What, then, are the solutions? Firstly, the government should honour its promise to assess the effects of its policy in a genuinely unbiased manner. A policy U-turn is neither politically feasible nor likely to be effective, given the high levels of problem drinking before the liberalisation of drinking laws. One strategy likely to yield benefit over the medium term is control of advertising and promotion, which has proved effective with tobacco. Another would be differential taxation, that is, lowering taxes on low-strength beverages and increasing those on more potent ones using the Australian model that has been successful in reducing overall consumption in another country with a heavy drinking culture.9,10 Another would be to make being drunk socially unacceptable and ‘untrendy’. If the government truly wishes to reduce the huge fallout from problem drinking, it must have the courage of its convictions to resist corporate pressure.

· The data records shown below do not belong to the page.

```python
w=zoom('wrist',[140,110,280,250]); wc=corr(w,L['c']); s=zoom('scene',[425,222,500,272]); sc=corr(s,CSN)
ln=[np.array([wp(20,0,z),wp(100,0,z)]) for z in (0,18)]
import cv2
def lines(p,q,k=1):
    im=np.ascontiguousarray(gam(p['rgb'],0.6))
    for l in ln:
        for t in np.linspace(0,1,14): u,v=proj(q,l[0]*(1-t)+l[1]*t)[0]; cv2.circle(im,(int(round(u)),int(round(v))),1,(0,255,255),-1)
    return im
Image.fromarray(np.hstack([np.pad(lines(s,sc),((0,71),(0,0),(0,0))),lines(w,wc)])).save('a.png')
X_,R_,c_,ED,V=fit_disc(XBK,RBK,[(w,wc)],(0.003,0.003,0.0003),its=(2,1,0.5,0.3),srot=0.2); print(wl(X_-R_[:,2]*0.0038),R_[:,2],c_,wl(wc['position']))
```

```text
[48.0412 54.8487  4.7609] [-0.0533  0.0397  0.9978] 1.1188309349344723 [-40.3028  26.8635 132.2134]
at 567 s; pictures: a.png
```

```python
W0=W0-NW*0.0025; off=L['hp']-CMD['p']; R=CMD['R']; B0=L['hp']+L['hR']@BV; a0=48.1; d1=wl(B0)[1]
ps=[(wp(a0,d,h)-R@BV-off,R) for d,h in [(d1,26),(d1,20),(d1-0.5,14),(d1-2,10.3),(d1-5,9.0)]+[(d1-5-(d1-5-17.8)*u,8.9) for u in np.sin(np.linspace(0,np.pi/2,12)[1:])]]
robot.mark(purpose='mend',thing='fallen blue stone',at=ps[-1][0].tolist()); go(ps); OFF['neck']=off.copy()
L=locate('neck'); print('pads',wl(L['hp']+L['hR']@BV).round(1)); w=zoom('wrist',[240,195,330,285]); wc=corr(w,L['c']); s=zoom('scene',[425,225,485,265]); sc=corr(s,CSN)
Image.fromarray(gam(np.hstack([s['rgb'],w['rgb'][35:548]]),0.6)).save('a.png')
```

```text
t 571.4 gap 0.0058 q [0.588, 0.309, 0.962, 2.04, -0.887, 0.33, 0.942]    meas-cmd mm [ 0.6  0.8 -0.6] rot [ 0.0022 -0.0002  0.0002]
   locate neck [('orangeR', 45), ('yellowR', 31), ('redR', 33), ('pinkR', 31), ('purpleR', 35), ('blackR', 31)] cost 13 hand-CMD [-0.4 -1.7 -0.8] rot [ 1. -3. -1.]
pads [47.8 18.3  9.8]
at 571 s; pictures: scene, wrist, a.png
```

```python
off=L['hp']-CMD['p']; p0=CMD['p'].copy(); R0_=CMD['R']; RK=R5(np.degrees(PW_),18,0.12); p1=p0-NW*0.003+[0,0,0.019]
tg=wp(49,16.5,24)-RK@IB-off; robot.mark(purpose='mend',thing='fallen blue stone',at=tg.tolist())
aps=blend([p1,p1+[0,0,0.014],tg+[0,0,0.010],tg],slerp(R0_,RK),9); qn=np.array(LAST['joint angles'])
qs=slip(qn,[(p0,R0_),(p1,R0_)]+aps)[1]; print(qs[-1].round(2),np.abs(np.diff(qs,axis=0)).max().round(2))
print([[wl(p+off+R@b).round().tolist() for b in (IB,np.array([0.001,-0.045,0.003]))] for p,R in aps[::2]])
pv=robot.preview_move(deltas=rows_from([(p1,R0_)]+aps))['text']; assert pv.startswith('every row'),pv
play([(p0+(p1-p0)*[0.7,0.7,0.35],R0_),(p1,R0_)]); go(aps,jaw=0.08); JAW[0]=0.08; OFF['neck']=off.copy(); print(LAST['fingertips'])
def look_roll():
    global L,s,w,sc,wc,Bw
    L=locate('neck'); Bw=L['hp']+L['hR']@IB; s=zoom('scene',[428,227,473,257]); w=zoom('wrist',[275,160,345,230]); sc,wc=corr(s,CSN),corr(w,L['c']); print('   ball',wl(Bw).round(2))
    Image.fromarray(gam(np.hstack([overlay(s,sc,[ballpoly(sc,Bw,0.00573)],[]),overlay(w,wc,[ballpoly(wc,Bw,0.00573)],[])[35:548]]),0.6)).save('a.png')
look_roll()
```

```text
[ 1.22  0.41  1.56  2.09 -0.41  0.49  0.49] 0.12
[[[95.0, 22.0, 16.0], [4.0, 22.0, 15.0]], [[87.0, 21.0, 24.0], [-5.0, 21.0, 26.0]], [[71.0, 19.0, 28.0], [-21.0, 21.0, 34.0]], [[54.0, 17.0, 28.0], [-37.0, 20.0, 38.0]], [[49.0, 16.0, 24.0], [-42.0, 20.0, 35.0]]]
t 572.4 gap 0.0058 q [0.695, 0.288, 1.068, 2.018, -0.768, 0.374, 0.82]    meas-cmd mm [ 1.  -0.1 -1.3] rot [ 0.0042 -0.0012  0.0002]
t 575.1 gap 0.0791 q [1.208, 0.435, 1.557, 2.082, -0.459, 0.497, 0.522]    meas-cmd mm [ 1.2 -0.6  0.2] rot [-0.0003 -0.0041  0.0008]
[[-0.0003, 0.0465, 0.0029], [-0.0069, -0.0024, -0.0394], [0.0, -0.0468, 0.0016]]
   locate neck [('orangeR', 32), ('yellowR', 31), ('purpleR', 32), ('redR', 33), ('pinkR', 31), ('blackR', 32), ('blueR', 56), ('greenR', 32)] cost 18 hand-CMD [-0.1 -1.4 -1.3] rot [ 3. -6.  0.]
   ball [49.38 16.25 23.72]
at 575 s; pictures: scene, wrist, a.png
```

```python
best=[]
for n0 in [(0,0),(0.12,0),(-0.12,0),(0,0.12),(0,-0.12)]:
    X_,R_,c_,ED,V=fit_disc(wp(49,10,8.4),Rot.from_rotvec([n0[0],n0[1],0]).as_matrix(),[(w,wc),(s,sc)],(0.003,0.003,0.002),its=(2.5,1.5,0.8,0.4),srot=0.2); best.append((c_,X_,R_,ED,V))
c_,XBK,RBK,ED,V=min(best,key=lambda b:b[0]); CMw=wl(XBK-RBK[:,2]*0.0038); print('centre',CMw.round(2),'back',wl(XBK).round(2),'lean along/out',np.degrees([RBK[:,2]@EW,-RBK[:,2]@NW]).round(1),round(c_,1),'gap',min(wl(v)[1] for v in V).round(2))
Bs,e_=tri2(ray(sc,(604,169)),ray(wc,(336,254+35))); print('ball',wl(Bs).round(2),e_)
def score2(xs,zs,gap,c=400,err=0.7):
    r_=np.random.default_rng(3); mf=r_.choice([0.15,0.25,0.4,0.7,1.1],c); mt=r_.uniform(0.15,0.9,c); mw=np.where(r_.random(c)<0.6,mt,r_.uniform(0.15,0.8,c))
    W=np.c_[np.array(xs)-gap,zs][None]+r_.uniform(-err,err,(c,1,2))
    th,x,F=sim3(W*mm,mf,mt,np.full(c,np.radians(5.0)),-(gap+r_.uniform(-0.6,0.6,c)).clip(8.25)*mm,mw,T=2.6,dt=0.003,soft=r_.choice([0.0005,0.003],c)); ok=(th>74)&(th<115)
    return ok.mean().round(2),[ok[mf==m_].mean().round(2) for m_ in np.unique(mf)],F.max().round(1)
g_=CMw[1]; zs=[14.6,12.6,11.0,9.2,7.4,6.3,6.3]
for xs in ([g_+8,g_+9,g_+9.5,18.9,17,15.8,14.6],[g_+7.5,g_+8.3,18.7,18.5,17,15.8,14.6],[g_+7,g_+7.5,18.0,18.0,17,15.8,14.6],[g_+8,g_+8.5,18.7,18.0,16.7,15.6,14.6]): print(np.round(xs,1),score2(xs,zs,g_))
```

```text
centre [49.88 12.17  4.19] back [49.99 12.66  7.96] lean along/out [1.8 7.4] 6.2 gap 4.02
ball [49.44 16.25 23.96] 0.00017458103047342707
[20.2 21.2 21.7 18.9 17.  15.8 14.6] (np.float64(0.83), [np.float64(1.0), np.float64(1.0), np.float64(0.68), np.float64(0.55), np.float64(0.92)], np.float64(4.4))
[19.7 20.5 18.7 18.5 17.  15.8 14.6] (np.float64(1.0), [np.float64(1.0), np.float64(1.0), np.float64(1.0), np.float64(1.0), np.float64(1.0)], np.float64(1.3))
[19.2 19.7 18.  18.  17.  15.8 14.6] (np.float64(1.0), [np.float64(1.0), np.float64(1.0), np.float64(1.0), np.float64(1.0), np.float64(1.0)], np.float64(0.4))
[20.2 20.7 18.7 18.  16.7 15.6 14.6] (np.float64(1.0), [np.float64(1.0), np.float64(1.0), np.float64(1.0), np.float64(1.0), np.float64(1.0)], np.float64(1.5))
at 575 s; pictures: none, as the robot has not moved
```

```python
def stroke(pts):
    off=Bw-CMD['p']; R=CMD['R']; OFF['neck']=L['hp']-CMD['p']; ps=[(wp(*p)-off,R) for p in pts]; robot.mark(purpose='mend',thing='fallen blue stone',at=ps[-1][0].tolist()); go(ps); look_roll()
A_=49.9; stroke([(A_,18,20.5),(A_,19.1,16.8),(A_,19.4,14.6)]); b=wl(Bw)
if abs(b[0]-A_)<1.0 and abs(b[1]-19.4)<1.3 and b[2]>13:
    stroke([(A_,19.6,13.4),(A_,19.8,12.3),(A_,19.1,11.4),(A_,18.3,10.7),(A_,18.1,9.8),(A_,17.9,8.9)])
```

As Chancellor, Gordon Brown oversaw a decade-long sustained economic boom, albeit one that was always more fragile than the government and City economists acknowledged, dependent as it was on high street spending, in turn financed by colossal personal debt. As Prime Minister, Brown and his government must cope with a clearly worsening economy. Against this backdrop, some high-profile successes with social problems would be timely. Taking steps to correct a deeply-flawed policy on alcohol would be a high-profile hit, and win some lost respect in professional circles for not dancing to the corporate Pied Piper's tune.